How the Tesla Model 3 Rollout Became Worse Than Anyone Imagined
It’s almost summer 2018. Do you know where your Tesla Model 3 is?
In late April, as reservation holders sifted through vague emails and news reports looking for an answer to that question, Tesla shut down production of its newest electric vehicle for the second time in two months.
Meanwhile, since the July 28 release party for the Model 3, Tesla stock has dropped over 15% ($55) to $281 as of April 25. Though rumors of a Tesla bankruptcy remain exaggerated, the electric car company is again running a clinic on how not to release a new vehicle.
Here’s how the Model 3 rollout became worse than anyone imagined.
1. Elon Musk raised the expectations himself.
As far as expectations go, CEO Elon Musk is responsible for an inordinate amount of the hype. After initially predicting a measured rollout, Musk increased expectations exponentially ahead of its release.
“Looks like we can reach 20,000 Model 3 cars per month in December,” Musk tweeted in July 2017. Meanwhile, Tesla said it would actually produce 500,000 vehicles in 2018, blowing away all earlier projections.
For the first quarter of 2018, the automaker did not produce 35,000 cars (including Model S and Model X). Fewer than 10,000 Model 3s reached buyers over those three months. In brief, Tesla was (by its own count) at least 70,000 Model 3 reservations behind by April.
Next: There were major problems at the Gigafactory.
2. Tesla’s battery factory wasn’t ready.
For a successful Model 3 rollout, the automaker would need a steady stream of functional, quality batteries from its Nevada Gigafactory. However, in January 2018, Tesla employees reported they were assembling batteries by hand and using Panasonic employees to complete the job.
Meanwhile, Gigafactory workers were warning of quality issues popping up during the manufacturing process, CNBC reported. Two engineers described sloppy craftsmanship and the potential for malfunctions in finished vehicles.
Next: The assembly line in California wasn’t there, either.
3. Tesla’s production line wasn’t close.
While the batteries were a problem, it wasn’t clear if workers at Tesla’s Fremont, California, plant could even use them. A September 2017 Wall Street Journal report claimed the production line was still incomplete at that date. (Tesla disputed this.)
Whatever the problem was, the Fremont line was unable to deliver more than one Model 3 per day — light years behind the pace of a functioning automaker.
Next: Though these problems were known, Tesla didn’t feel the need to brief customers.

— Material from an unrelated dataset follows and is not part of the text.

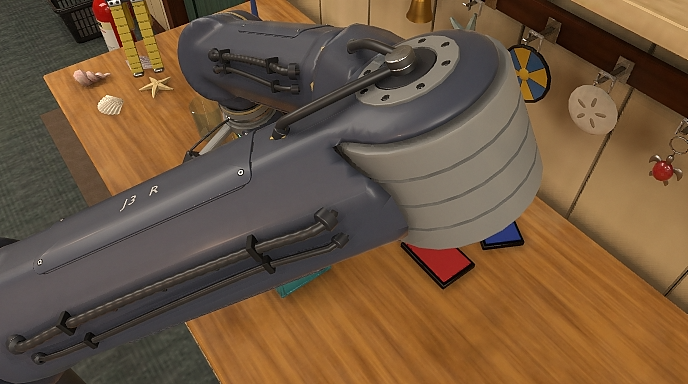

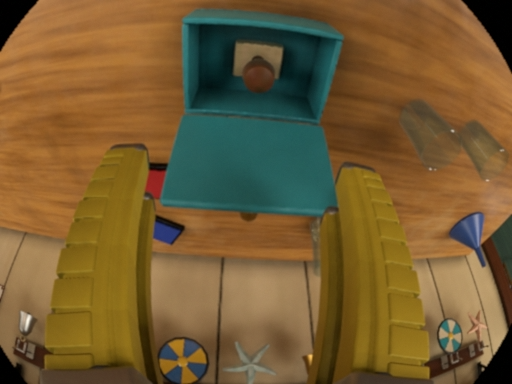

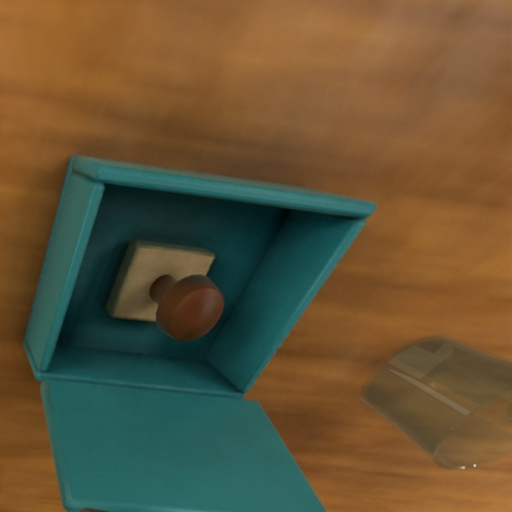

4. Reservation holders kept getting bad news — eventually.
As the situation Musk referred to as “production hell” continued, Model 3 reservation holders were left to wonder what became of their in-demand EV. Some (including us) got in line that first day in 2016 to claim a spot ahead of the throng.
However, we heard little about when our cars would be ready (other than nightmarish stories in the press). So when Tesla said to push back expectations by 6-10 months, some reservation holders had no choice but to get a refund and move on.
Next: Tesla is not a model of transparency.
5. Transparency is once again in short supply.
We understand why Tesla is so cagey. Since the company depends on investors for cash, it has to measure its words carefully so the Wall Street crowd stays on board. But that doesn’t work for most car consumers.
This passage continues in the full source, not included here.